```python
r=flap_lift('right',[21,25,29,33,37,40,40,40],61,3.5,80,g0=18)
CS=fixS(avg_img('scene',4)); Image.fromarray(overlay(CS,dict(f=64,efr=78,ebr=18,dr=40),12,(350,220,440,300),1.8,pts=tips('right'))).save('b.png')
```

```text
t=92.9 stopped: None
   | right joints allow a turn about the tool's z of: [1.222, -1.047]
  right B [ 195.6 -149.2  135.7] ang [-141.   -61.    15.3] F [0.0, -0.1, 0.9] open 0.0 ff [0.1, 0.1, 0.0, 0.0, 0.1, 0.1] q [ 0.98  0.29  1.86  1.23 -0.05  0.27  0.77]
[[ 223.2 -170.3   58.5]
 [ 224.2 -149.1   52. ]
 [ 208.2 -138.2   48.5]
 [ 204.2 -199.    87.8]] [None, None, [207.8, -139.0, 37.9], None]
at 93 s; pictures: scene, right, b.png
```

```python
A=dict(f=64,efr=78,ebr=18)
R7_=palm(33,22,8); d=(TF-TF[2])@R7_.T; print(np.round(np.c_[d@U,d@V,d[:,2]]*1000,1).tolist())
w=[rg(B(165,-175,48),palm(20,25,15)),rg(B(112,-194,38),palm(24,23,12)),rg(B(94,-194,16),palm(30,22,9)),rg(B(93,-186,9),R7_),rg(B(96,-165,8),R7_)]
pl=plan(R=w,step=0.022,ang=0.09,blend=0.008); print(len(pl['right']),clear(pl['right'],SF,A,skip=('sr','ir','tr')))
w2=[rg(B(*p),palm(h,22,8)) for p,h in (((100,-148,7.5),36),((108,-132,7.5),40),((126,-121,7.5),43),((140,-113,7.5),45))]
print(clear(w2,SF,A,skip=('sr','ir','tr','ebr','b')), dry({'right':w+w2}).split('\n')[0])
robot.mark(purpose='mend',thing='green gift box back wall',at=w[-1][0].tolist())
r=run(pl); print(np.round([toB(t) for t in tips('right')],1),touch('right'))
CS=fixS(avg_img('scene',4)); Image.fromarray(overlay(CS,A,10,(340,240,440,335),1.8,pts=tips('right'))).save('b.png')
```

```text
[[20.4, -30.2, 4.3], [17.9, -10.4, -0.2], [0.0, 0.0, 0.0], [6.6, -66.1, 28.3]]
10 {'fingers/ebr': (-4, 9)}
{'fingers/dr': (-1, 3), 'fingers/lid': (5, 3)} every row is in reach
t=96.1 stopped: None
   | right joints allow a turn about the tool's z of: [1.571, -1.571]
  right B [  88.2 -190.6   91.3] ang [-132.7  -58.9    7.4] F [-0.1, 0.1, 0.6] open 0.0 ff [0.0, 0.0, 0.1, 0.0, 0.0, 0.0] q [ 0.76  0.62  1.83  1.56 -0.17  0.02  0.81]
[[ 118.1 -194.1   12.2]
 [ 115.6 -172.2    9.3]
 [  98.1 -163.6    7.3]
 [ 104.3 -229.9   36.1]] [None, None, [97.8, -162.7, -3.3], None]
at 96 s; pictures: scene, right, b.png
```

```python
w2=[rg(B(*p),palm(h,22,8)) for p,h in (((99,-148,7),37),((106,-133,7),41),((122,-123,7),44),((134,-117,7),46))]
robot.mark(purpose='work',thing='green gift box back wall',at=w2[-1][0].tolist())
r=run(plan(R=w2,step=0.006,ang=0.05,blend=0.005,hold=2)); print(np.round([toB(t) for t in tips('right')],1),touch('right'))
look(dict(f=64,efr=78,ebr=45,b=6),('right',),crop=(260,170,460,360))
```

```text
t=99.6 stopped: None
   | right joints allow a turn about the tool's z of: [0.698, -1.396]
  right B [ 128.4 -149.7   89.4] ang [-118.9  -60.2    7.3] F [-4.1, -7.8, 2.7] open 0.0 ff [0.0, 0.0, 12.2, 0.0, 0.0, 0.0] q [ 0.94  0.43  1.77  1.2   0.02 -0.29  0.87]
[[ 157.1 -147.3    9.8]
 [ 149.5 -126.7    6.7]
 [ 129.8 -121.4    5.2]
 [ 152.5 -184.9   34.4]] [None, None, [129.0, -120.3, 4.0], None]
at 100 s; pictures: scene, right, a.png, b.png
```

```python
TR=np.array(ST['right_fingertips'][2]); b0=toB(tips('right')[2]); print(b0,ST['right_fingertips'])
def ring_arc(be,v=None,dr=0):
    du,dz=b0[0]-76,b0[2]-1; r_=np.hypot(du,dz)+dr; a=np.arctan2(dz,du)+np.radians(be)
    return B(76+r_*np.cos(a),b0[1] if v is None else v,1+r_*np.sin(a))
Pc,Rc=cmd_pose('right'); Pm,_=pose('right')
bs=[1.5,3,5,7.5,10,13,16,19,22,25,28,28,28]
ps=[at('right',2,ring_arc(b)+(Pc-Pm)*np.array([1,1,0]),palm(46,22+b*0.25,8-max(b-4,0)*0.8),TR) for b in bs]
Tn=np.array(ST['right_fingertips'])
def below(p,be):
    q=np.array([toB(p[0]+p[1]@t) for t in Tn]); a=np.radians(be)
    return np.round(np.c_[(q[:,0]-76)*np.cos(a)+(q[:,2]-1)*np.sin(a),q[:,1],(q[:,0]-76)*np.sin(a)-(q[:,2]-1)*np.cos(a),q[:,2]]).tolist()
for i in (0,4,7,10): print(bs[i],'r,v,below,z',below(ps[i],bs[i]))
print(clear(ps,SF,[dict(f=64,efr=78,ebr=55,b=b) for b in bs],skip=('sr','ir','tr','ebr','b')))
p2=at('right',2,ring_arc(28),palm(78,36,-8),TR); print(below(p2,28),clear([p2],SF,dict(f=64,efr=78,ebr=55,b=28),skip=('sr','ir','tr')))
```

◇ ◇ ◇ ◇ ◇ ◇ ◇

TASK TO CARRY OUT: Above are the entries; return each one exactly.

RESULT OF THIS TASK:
```python
r=flap_lift('right',[21,25,29,33,37,40,40,40],61,3.5,80,g0=18)
CS=fixS(avg_img('scene',4)); Image.fromarray(overlay(CS,dict(f=64,efr=78,ebr=18,dr=40),12,(350,220,440,300),1.8,pts=tips('right'))).save('b.png')
```

```text
t=92.9 stopped: None
   | right joints allow a turn about the tool's z of: [1.222, -1.047]
  right B [ 195.6 -149.2  135.7] ang [-141.   -61.    15.3] F [0.0, -0.1, 0.9] open 0.0 ff [0.1, 0.1, 0.0, 0.0, 0.1, 0.1] q [ 0.98  0.29  1.86  1.23 -0.05  0.27  0.77]
[[ 223.2 -170.3   58.5]
 [ 224.2 -149.1   52. ]
 [ 208.2 -138.2   48.5]
 [ 204.2 -199.    87.8]] [None, None, [207.8, -139.0, 37.9], None]
at 93 s; pictures: scene, right, b.png
```

```python
A=dict(f=64,efr=78,ebr=18)
R7_=palm(33,22,8); d=(TF-TF[2])@R7_.T; print(np.round(np.c_[d@U,d@V,d[:,2]]*1000,1).tolist())
w=[rg(B(165,-175,48),palm(20,25,15)),rg(B(112,-194,38),palm(24,23,12)),rg(B(94,-194,16),palm(30,22,9)),rg(B(93,-186,9),R7_),rg(B(96,-165,8),R7_)]
pl=plan(R=w,step=0.022,ang=0.09,blend=0.008); print(len(pl['right']),clear(pl['right'],SF,A,skip=('sr','ir','tr')))
w2=[rg(B(*p),palm(h,22,8)) for p,h in (((100,-148,7.5),36),((108,-132,7.5),40),((126,-121,7.5),43),((140,-113,7.5),45))]
print(clear(w2,SF,A,skip=('sr','ir','tr','ebr','b')), dry({'right':w+w2}).split('\n')[0])
robot.mark(purpose='mend',thing='green gift box back wall',at=w[-1][0].tolist())
r=run(pl); print(np.round([toB(t) for t in tips('right')],1),touch('right'))
CS=fixS(avg_img('scene',4)); Image.fromarray(overlay(CS,A,10,(340,240,440,335),1.8,pts=tips('right'))).save('b.png')
```

```text
[[20.4, -30.2, 4.3], [17.9, -10.4, -0.2], [0.0, 0.0, 0.0], [6.6, -66.1, 28.3]]
10 {'fingers/ebr': (-4, 9)}
{'fingers/dr': (-1, 3), 'fingers/lid': (5, 3)} every row is in reach
t=96.1 stopped: None
   | right joints allow a turn about the tool's z of: [1.571, -1.571]
  right B [  88.2 -190.6   91.3] ang [-132.7  -58.9    7.4] F [-0.1, 0.1, 0.6] open 0.0 ff [0.0, 0.0, 0.1, 0.0, 0.0, 0.0] q [ 0.76  0.62  1.83  1.56 -0.17  0.02  0.81]
[[ 118.1 -194.1   12.2]
 [ 115.6 -172.2    9.3]
 [  98.1 -163.6    7.3]
 [ 104.3 -229.9   36.1]] [None, None, [97.8, -162.7, -3.3], None]
at 96 s; pictures: scene, right, b.png
```

```python
w2=[rg(B(*p),palm(h,22,8)) for p,h in (((99,-148,7),37),((106,-133,7),41),((122,-123,7),44),((134,-117,7),46))]
robot.mark(purpose='work',thing='green gift box back wall',at=w2[-1][0].tolist())
r=run(plan(R=w2,step=0.006,ang=0.05,blend=0.005,hold=2)); print(np.round([toB(t) for t in tips('right')],1),touch('right'))
look(dict(f=64,efr=78,ebr=45,b=6),('right',),crop=(260,170,460,360))
```

```text
t=99.6 stopped: None
   | right joints allow a turn about the tool's z of: [0.698, -1.396]
  right B [ 128.4 -149.7   89.4] ang [-118.9  -60.2    7.3] F [-4.1, -7.8, 2.7] open 0.0 ff [0.0, 0.0, 12.2, 0.0, 0.0, 0.0] q [ 0.94  0.43  1.77  1.2   0.02 -0.29  0.87]
[[ 157.1 -147.3    9.8]
 [ 149.5 -126.7    6.7]
 [ 129.8 -121.4    5.2]
 [ 152.5 -184.9   34.4]] [None, None, [129.0, -120.3, 4.0], None]
at 100 s; pictures: scene, right, a.png, b.png
```

```python
TR=np.array(ST['right_fingertips'][2]); b0=toB(tips('right')[2]); print(b0,ST['right_fingertips'])
def ring_arc(be,v=None,dr=0):
    du,dz=b0[0]-76,b0[2]-1; r_=np.hypot(du,dz)+dr; a=np.arctan2(dz,du)+np.radians(be)
    return B(76+r_*np.cos(a),b0[1] if v is None else v,1+r_*np.sin(a))
Pc,Rc=cmd_pose('right'); Pm,_=pose('right')
bs=[1.5,3,5,7.5,10,13,16,19,22,25,28,28,28]
ps=[at('right',2,ring_arc(b)+(Pc-Pm)*np.array([1,1,0]),palm(46,22+b*0.25,8-max(b-4,0)*0.8),TR) for b in bs]
Tn=np.array(ST['right_fingertips'])
def below(p,be):
    q=np.array([toB(p[0]+p[1]@t) for t in Tn]); a=np.radians(be)
    return np.round(np.c_[(q[:,0]-76)*np.cos(a)+(q[:,2]-1)*np.sin(a),q[:,1],(q[:,0]-76)*np.sin(a)-(q[:,2]-1)*np.cos(a),q[:,2]]).tolist()
for i in (0,4,7,10): print(bs[i],'r,v,below,z',below(ps[i],bs[i]))
print(clear(ps,SF,[dict(f=64,efr=78,ebr=55,b=b) for b in bs],skip=('sr','ir','tr','ebr','b')))
p2=at('right',2,ring_arc(28),palm(78,36,-8),TR); print(below(p2,28),clear([p2],SF,dict(f=64,efr=78,ebr=55,b=28),skip=('sr','ir','tr')))
```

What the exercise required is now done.